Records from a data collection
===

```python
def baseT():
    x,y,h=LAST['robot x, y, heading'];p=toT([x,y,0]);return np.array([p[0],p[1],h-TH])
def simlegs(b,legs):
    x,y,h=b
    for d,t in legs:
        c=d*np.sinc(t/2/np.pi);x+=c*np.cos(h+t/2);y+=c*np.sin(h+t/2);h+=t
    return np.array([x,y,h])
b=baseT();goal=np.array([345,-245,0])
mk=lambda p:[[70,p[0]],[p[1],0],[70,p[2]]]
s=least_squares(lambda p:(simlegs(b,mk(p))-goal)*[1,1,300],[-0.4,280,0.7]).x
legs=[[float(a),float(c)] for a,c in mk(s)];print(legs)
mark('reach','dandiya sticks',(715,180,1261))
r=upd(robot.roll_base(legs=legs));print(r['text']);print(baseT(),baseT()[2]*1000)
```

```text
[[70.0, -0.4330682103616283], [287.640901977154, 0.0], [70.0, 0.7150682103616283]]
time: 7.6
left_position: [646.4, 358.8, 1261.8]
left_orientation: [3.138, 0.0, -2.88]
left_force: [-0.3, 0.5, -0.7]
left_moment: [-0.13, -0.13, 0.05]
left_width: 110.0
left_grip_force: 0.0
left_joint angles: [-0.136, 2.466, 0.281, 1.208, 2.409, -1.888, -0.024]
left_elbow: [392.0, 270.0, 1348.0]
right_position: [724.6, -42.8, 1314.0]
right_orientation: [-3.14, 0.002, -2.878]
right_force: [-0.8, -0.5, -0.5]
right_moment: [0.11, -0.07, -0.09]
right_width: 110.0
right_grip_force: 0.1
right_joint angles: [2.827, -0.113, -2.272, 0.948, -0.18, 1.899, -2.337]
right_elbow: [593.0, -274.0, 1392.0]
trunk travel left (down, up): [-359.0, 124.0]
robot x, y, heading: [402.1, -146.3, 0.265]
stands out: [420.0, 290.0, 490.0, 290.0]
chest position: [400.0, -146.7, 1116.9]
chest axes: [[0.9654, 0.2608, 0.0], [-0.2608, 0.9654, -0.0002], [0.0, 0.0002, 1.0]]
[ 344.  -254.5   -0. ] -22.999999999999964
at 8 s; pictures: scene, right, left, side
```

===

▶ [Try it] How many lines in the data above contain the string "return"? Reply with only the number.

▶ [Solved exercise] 2